A different position, a little shake of the hips here, a little wiggle of the leg there, a different hypnobirthing track, a little more patience or faith or one of those nice fabric things from India or Mexico or wherever that some rando doula told you about...


Then your home birth wouldn't have ended in an emergency c-section.



But MOST of all I think you'll be surprised to know that despite the pain of the incision, the sore tailbone that makes every position excruciating, the mastitis and your bruised ego...


... you won't want to give up any of it.


You won't want to give up the hard bits.


It's hands down the most difficult , most frightening, most unpleasant and inconvenient thing that you'll ever do.


Yet you wouldn't have someone else carry and birth the baby for you, nor would you grow him in a vat, if you could.


Despite pregnancy giving you a personality transplant and shattering your sense of self.


Despite the haunting memory of a 35-hour labour that ended in being cut open and sewn back together.


You won't want to give up the stretch marks, or your scar, or your slightly worse-for-wear boobs.


Despite the hair-loss and regrowth 2 years later that makes you look like your dad trying to grow out a mullet from the 80s.


Because the hard bits are somehow just as sweet as the sweet bits.


They are the completeness of your experience.


You look at these bits now with fear and dread and you only see their cost. You think how great being a mother would be if you could only avoid them somehow.

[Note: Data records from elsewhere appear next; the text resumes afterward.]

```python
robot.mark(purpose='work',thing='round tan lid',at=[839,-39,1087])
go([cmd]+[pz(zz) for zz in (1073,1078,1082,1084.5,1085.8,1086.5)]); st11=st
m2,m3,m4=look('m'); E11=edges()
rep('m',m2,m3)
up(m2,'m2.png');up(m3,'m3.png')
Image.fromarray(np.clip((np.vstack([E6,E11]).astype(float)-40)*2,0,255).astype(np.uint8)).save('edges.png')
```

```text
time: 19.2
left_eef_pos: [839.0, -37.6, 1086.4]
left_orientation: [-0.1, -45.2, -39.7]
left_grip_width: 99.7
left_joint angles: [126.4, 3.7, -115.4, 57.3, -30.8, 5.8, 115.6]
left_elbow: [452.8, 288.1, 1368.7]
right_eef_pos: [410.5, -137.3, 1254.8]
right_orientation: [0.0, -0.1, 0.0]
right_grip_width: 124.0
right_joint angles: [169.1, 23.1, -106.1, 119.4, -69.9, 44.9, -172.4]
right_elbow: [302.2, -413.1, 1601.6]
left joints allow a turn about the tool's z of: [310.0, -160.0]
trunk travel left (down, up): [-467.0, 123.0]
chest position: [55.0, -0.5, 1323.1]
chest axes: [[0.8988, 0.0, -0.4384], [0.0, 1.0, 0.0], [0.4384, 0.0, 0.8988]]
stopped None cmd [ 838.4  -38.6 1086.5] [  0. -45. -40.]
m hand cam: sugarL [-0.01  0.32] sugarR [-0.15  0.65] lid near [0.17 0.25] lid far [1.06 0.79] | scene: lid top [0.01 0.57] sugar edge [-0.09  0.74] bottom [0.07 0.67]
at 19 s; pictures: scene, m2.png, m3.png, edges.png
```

But you'll soon cherish them.


You won't want to outsource the sleepless nights, the early mornings, the needy baby that wants you and only you, for hours, everyday, for almost 2 years.


In a world where there are millions of indistinguishable carbon copies of humans much more perfect and interesting and better than you.


You are irreplaceable.


In a world of plastic and perfection and hyper-connection and a digital house of mirrors and taking the easy way and chasing endless hedonism and eternal youth.


They make you human.


They make you alive.


They make you a severely dysfunctional cog in the Machine.


But they'll somehow make you better.


And more complete.


Less effective in every way.


Less focused. Less productive.


But more loving. More loved. More important.


In a time when we talk about a mother's "unpaid labour" and attempt to put a price tag on our time, love and affection. In a time where outsourcing gestation or selling fertility are beginning to be technological possibilities…


When you feel resentful that it takes up so much of your energy, bandwidth and mental health…


When you lament the fact that your energy and time is being taken away from your ability to make money or work for a boss, or participate in the workplace as though you have nothing better to do and there is no greater calling…


They'll remind you that there's something about being human that can't be replaced or bought or sold or provided for by markets.



Something that isn't fungible.


That you aren't fungible.


Something sacred that you only get to see when you've done the hard bits and made it through the other side alive, if not totally intact.